My last post is getting a lot of traffic and I know it's not because people want to hear me complain!... you're just checkin' to see if I've had our wee little one.
Well, not yet.
So I thought I'd post about a few things that are keeping me sane.
I made a few hair accessories.
I can't believe I've made it so many months and I've just now made some.
I feel like one of the only things that could make this pregnancy seem longer is bad/HOT weather. This last week has been perfect and for that I am SO thankful for. We play outside a lot and that makes the days go by a little faster.
I've been reading lots of books. And the monthly Ensigns and conference issues cover to cover. The Book Thief was 550 pages and I read it in a week. That's probably some sort of record for me.
(The book was thoroughly entertaining but I was surprised at how much bad language there was considering it was a young adult book)
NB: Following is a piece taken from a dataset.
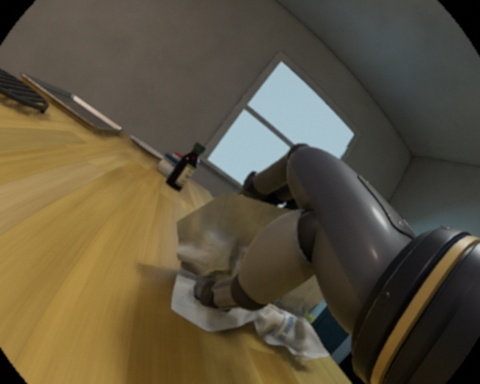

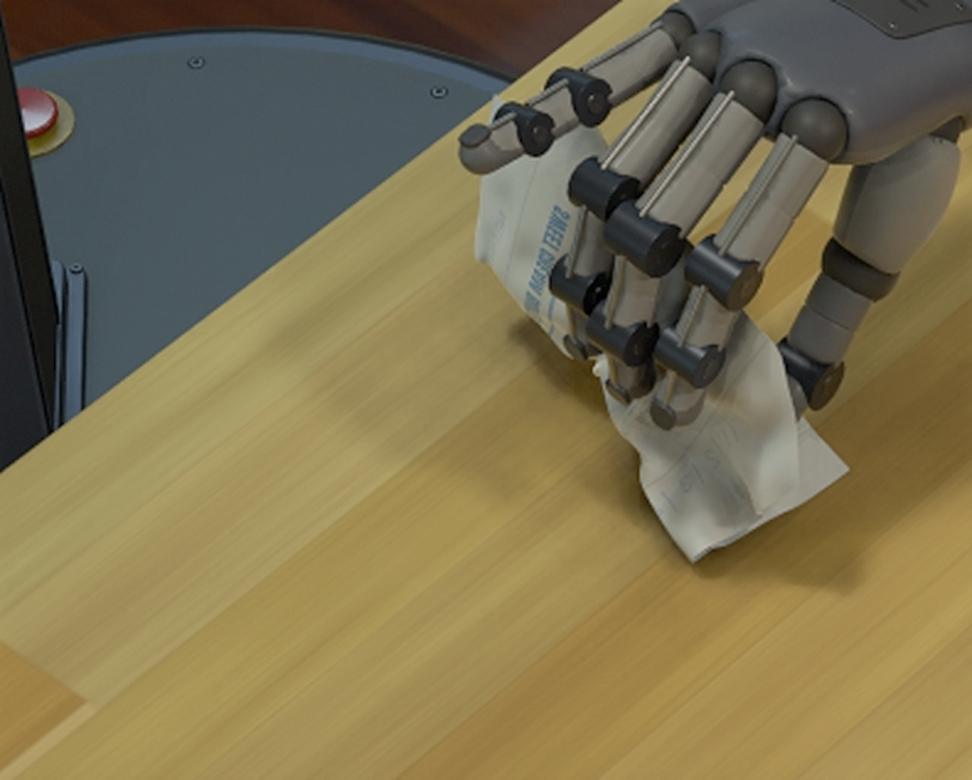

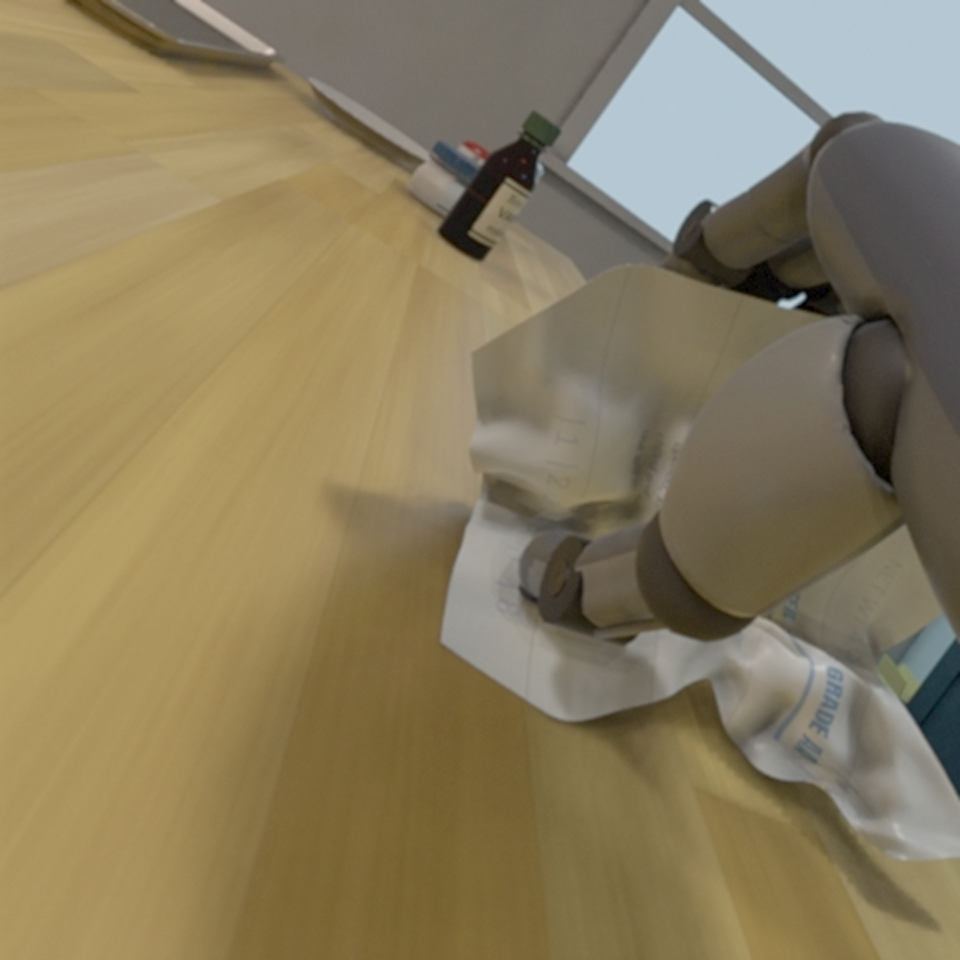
I've been getting lots of texts and comments that make 39 weeks bearable. Plus we went to Organ Stop Pizza with some friends on Monday and that was pretty cool. Then they took us to Bahama Bucks for shaved ice and shakes. We're big fans and I'm sure we'll be going there lots this summer.
Everett has been asking for Papa for a few weeks so he came and spent the day with us today. It was so nice... I'm not sure what's up with Everett's "smile" though!
I love that man.
I know I said that I was starting to hate him but it's mostly because at 39 weeks you start to hate everything. Jake came with me to my appointment yesterday where I poured out my heart and soul to him and told him that I would die if he didn't induce me. I told him I was ready to have the baby right there in his office. (Jake said I did a great job of expressing how I felt!) But because I am low risk (there is nothing "wrong" with me or the baby) that the hospital literally won't let you even schedule an induction until your due date (which is actually something they told us on our hospital tour so I know he wasn't making it up).
So I am on the schedule for Sunday. Every single one of my fingers and toes are crossed that they will have a room/bed open for me because if lots of ladies come in that are in labor earlier that day then I am the one that will be sent home.
That is, of course, if I don't go into labor sooner... which I am starting to doubt. He stripped my membranes again and did a fantastic job (it hurt like 10 times more than last week) and he said that I was dilated to a 4. About two hours later I lost my mucus plug. I was ready for contractions any second. Nothing.
Last night was even stormy with lightning and thunder. Today it's been raining like CRAZY and still nothing. Isn't a storm supposed to bring babies?! I think my uterus is broken. (I'm sure I won't be saying the same thing once labor does start!)
(Our grass is completely flooded again and our huge shade umbrella ended up at the bottom of our pool. See, big storm... where's the baby?!)
At least we're enjoying the storm one way or another.
And just for fun, here's the difference in 30 weeks.
Lol, I can't even believe that I actually got that shirt onto my body!
(And don't you just love how you totally feel "huge" and that it's OBVIOUS you're expecting even in your first trimester and then when you make it to the very end you look back and think "I would die to be that small right now!" I'm starting to wonder if I will ever be that small again even though at the time I thought I was about to explode!)